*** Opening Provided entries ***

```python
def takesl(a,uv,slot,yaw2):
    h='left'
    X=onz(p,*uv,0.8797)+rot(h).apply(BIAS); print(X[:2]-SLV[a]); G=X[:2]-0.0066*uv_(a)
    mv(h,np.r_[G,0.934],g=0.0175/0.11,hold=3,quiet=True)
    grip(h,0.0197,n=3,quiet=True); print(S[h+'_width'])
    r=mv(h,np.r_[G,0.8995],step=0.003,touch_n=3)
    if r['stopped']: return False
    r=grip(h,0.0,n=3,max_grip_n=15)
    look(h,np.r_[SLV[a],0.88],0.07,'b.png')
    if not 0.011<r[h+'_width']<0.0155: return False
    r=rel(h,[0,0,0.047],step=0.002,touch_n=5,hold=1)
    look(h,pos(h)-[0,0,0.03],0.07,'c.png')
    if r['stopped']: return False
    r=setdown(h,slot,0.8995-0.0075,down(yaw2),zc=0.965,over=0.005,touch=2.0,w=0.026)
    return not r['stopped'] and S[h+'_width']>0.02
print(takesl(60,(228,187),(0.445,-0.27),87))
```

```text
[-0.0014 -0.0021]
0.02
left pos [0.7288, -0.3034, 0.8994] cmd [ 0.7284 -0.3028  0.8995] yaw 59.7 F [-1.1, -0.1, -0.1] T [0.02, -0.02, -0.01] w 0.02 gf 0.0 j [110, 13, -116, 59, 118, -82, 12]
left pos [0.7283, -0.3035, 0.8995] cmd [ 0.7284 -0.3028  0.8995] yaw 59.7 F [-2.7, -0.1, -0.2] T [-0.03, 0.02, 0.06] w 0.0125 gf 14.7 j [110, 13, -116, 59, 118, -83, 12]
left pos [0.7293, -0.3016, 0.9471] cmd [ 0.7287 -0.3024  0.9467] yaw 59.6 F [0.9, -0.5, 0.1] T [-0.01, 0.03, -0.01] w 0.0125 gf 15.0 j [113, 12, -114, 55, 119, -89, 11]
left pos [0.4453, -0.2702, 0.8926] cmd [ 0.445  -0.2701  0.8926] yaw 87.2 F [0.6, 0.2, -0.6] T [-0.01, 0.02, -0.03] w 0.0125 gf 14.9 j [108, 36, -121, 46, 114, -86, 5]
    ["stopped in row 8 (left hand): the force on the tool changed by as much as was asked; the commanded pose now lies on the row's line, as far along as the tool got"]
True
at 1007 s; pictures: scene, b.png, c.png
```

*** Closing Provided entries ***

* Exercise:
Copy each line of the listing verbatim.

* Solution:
```python
def takesl(a,uv,slot,yaw2):
    h='left'
    X=onz(p,*uv,0.8797)+rot(h).apply(BIAS); print(X[:2]-SLV[a]); G=X[:2]-0.0066*uv_(a)
    mv(h,np.r_[G,0.934],g=0.0175/0.11,hold=3,quiet=True)
    grip(h,0.0197,n=3,quiet=True); print(S[h+'_width'])
    r=mv(h,np.r_[G,0.8995],step=0.003,touch_n=3)
    if r['stopped']: return False
    r=grip(h,0.0,n=3,max_grip_n=15)
    look(h,np.r_[SLV[a],0.88],0.07,'b.png')
    if not 0.011<r[h+'_width']<0.0155: return False
    r=rel(h,[0,0,0.047],step=0.002,touch_n=5,hold=1)
    look(h,pos(h)-[0,0,0.03],0.07,'c.png')
    if r['stopped']: return False
    r=setdown(h,slot,0.8995-0.0075,down(yaw2),zc=0.965,over=0.005,touch=2.0,w=0.026)
    return not r['stopped'] and S[h+'_width']>0.02
print(takesl(60,(228,187),(0.445,-0.27),87))
```

```text
[-0.0014 -0.0021]
0.02
left pos [0.7288, -0.3034, 0.8994] cmd [ 0.7284 -0.3028  0.8995] yaw 59.7 F [-1.1, -0.1, -0.1] T [0.02, -0.02, -0.01] w 0.02 gf 0.0 j [110, 13, -116, 59, 118, -82, 12]
left pos [0.7283, -0.3035, 0.8995] cmd [ 0.7284 -0.3028  0.8995] yaw 59.7 F [-2.7, -0.1, -0.2] T [-0.03, 0.02, 0.06] w 0.0125 gf 14.7 j [110, 13, -116, 59, 118, -83, 12]
left pos [0.7293, -0.3016, 0.9471] cmd [ 0.7287 -0.3024  0.9467] yaw 59.6 F [0.9, -0.5, 0.1] T [-0.01, 0.03, -0.01] w 0.0125 gf 15.0 j [113, 12, -114, 55, 119, -89, 11]
left pos [0.4453, -0.2702, 0.8926] cmd [ 0.445  -0.2701  0.8926] yaw 87.2 F [0.6, 0.2, -0.6] T [-0.01, 0.02, -0.03] w 0.0125 gf 14.9 j [108, 36, -121, 46, 114, -86, 5]
    ["stopped in row 8 (left hand): the force on the tool changed by as much as was asked; the commanded pose now lies on the row's line, as far along as the tool got"]
True
at 1007 s; pictures: scene, b.png, c.png
```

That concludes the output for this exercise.